There exist various types of paths which are adopted by the Multi-agencies working team. They share information among themselves, joint decision making and coordinate intervention (Home office 2014). The six key principal which helps the team to reduce the problem in the society are empowerment, proportionality, prevention, protection, partnership and accountability.
Empowerment, this is influence by vulnerable homeless people having a say and making their own decision. Happy with it and thinking about their future health in the
accommodation provided and the surrounding area. Proportion meaning informing the vulnerable that is the older homeless mental disorder groups not to allow any types of discrimination like age, ethnicity in the society. Prevention against any bad event like attacks, beating up in the street, whereby awareness/surrounding is much important before any sign of bad situation. Protection stables their mental states and gives them self-confidence, comfortable and safe which satisfaction. Partnership between the multi-agency and the homeless people in the community is the best especially when they feel isolated and needs assistant. Accountability sustain homeless people in the safeguarding situation.
Psychological interventions are in place for mentally disordered older homeless people to work out ways of dealing with their distress. Psychological strategies such as talking therapies (Gurney; cited in Norman and Ryrie) should therefore be provided for those with depression at significant positive risk of complications.
Then again, many factors benefiting to the vulnerability of older homeless people and their serious health problems demonstrate why multi- agency and multi- professional work is very important in getting the best possible results for older people (NHS England, 2014). The Mental Capacity Act (2007) liaises with vulnerable persons with their consent to safeguarding activities. Under (NHS Choices 2015) which states that the health professional should support everyone with their right Act in making their own decision.

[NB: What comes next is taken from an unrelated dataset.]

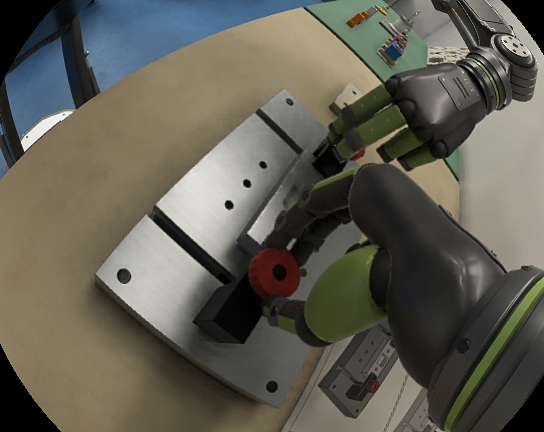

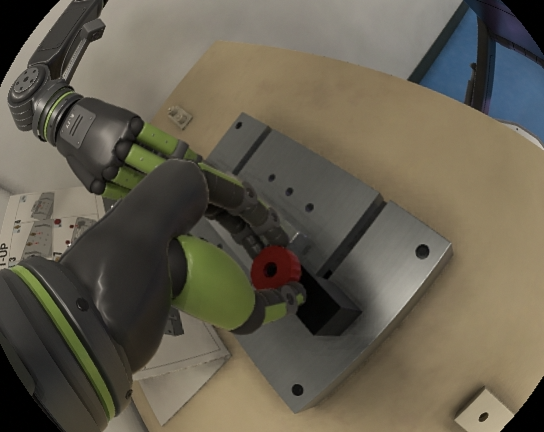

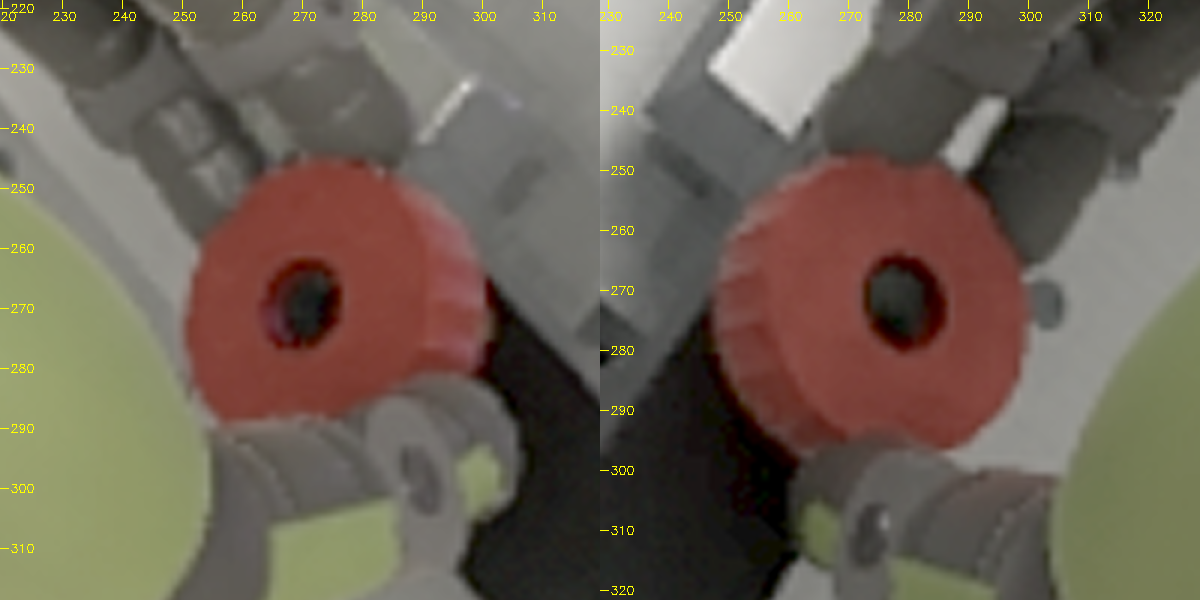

Older homeless people should be referred to heart of England NHS services that provide prevention strategies for adults leaving the area who need anxiety and depression treatment and care even though they are homeless..

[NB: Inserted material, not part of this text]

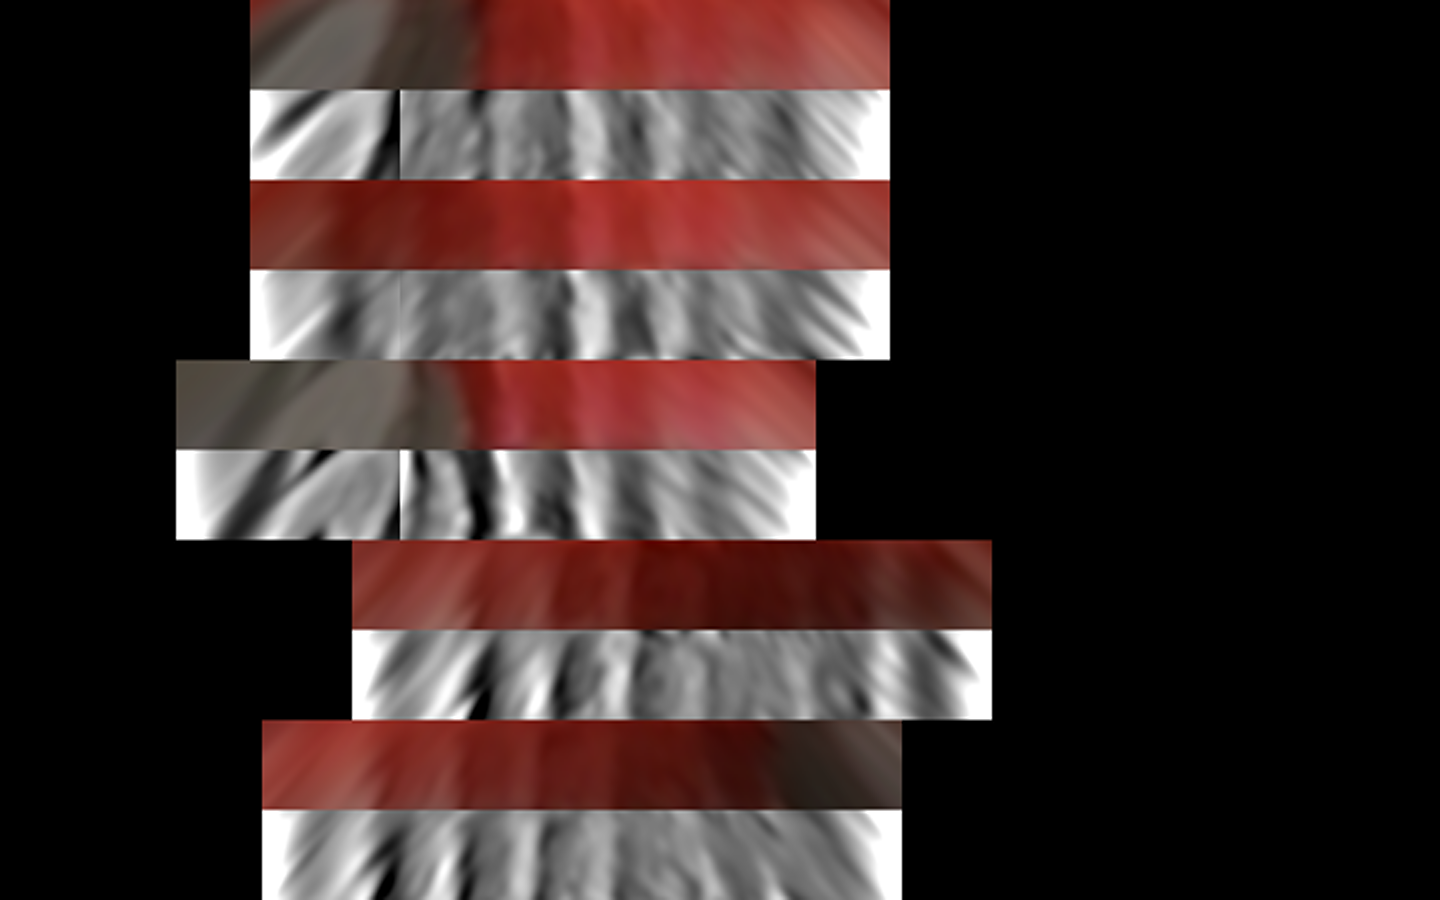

Under (NMC 2015) people and organisation required Mental health Nurses and other health professional to work together by having duty of care to prevent risks and have experiences of preventing abuse and neglect in the community (DH 2014)

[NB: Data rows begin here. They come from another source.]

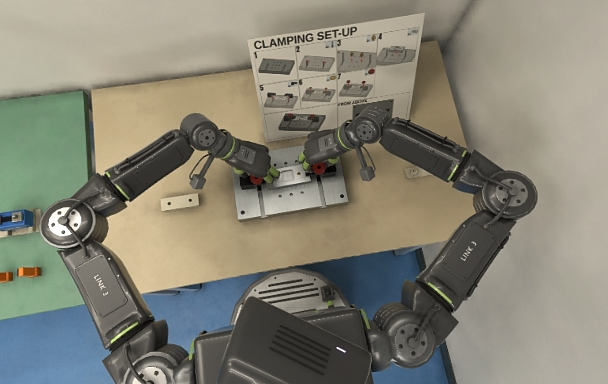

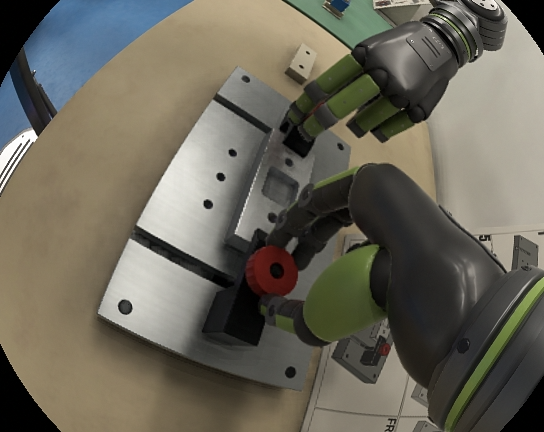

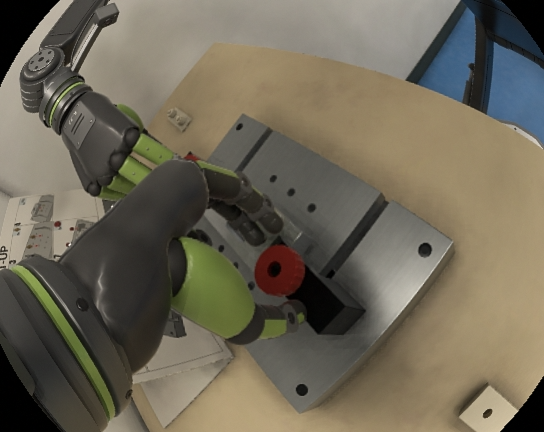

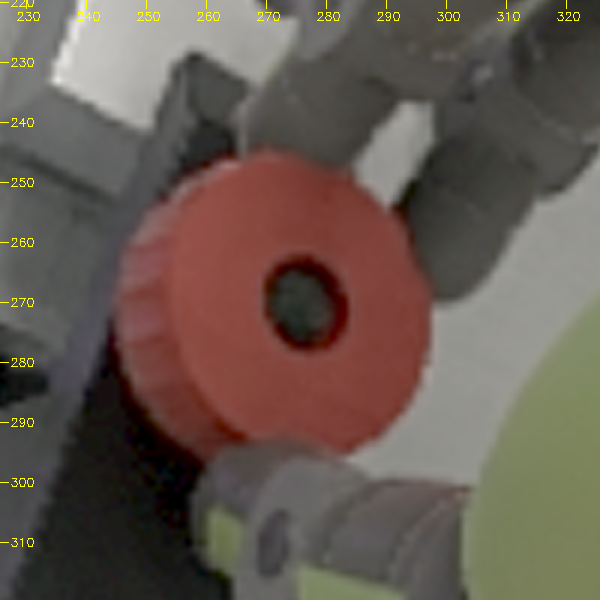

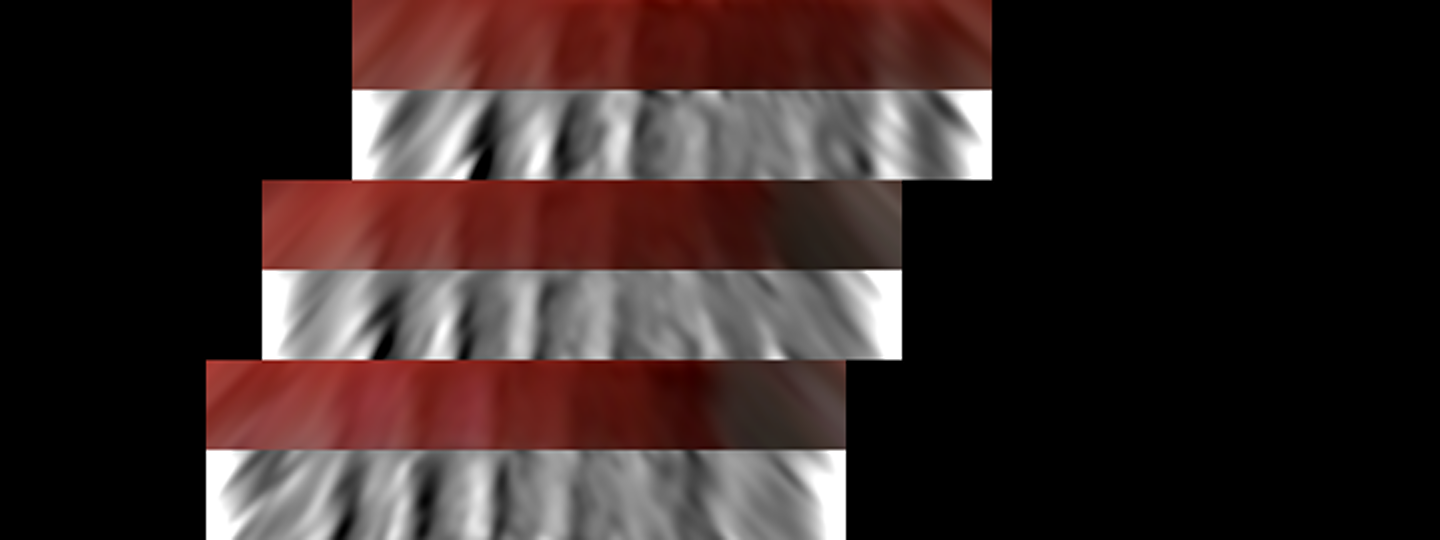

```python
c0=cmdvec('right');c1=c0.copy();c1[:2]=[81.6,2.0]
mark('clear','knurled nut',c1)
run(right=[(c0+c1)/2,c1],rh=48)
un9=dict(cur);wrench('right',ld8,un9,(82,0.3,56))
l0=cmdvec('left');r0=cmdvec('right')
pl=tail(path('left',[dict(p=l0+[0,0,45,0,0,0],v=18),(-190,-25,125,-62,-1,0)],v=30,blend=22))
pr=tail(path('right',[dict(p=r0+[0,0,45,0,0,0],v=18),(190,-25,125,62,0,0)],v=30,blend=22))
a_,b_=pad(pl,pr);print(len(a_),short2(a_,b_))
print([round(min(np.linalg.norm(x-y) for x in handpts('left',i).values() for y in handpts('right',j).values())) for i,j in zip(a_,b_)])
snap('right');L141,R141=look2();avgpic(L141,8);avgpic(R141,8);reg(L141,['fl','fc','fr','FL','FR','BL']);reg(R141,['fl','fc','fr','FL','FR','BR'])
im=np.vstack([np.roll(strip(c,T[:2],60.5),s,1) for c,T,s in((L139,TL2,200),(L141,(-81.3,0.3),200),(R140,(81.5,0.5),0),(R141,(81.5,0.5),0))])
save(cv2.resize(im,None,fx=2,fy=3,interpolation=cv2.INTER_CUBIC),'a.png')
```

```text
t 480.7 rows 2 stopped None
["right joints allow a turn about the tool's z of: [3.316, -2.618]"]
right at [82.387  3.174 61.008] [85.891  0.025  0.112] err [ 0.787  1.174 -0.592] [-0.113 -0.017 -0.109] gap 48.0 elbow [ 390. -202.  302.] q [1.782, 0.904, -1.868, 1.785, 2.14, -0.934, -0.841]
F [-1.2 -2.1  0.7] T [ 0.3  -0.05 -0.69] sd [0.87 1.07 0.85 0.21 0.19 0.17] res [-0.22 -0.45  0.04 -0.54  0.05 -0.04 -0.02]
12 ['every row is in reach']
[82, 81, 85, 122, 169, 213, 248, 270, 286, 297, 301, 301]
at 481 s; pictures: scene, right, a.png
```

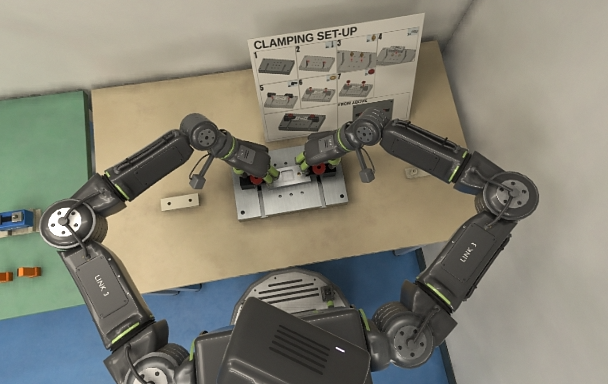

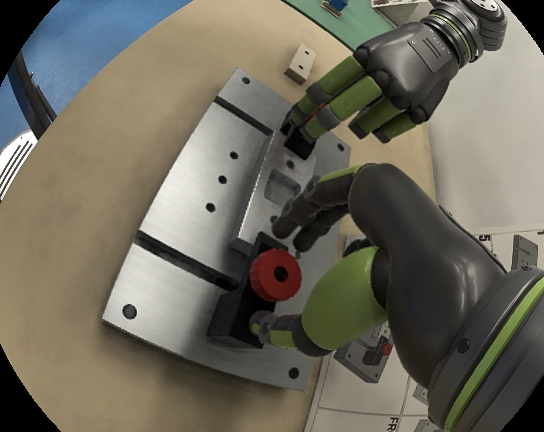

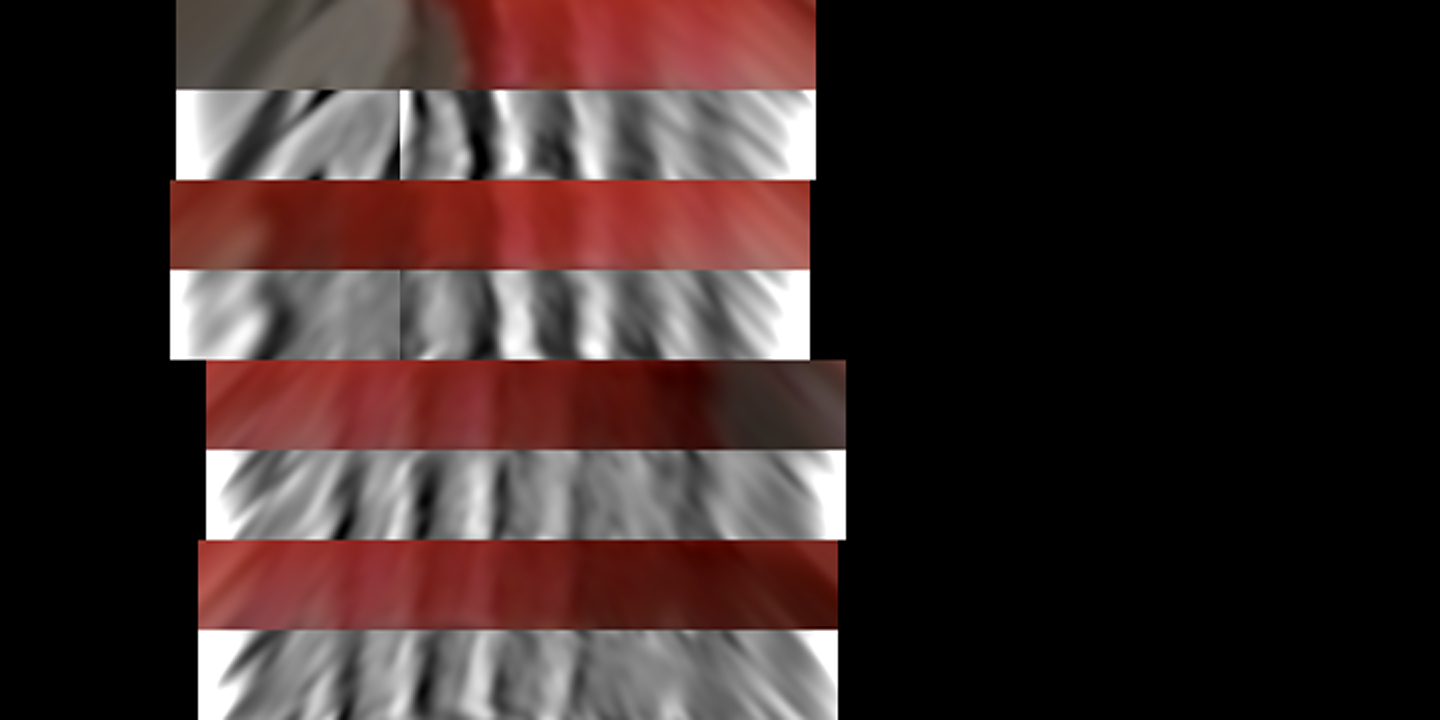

As the lead coordinating organizations, the local authority maintains responsibility, while the NHS safeguard our service users (London Multi- Agency safeguarding for Adult Policy and Procedures).Psychological stress, social isolation depression and reduced quality of life is associated with financial hardship (Tucker-Seeley et al, 2012).
The quality of life is promoted, the outcomes gets improved through financial and assistance relief.
In summary, Groups of mentally disordered older people vulnerability is restricted to access to health, homelessness and accommodation outcomes. Also, older population of mental disordered groups in England represent a high risk of vulnerable homelessness among their groups due to factors such as social isolation, high rates of financial hardship and lack of social participation. This vulnerability increased rates of hospitalisation amongst older group due to health issues such as chronic chest, respiratory, wound and skin problems leading to mortality, reducing functional and cognitive capacity.
Early intervention for the vulnerable is vital with the services of Multi-professional and Multi agency approach. In addition, other health professionals from other disciplines must act in a variety of ways to recognize vulnerable homelessness in particular Mental Health professionals. Under the interventions multi agency working along other Agencies such as local authorise help find homes for the qualified vulnerable older groups.
Lastly finding crucial vulnerability risks ways to overcome increased older groups of homelessness in the society is important.